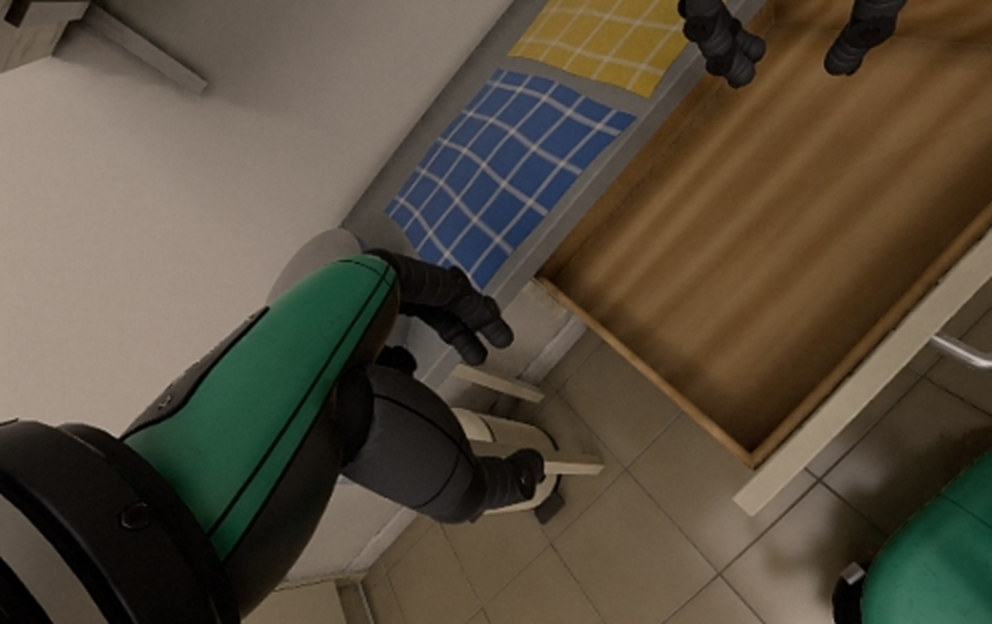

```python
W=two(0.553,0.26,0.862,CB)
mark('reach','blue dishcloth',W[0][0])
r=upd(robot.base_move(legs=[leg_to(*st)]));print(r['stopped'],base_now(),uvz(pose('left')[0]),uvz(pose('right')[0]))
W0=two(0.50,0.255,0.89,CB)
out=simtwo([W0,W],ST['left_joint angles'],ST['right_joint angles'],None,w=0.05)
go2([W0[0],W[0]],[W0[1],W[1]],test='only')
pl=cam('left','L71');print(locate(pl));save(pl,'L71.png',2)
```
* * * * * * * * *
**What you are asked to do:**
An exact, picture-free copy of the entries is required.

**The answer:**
```python
W=two(0.553,0.26,0.862,CB)
mark('reach','blue dishcloth',W[0][0])
r=upd(robot.base_move(legs=[leg_to(*st)]));print(r['stopped'],base_now(),uvz(pose('left')[0]),uvz(pose('right')[0]))
W0=two(0.50,0.255,0.89,CB)
out=simtwo([W0,W],ST['left_joint angles'],ST['right_joint angles'],None,w=0.05)
go2([W0[0],W[0]],[W0[1],W[1]],test='only')
pl=cam('left','L71');print(locate(pl));save(pl,'L71.png',2)
```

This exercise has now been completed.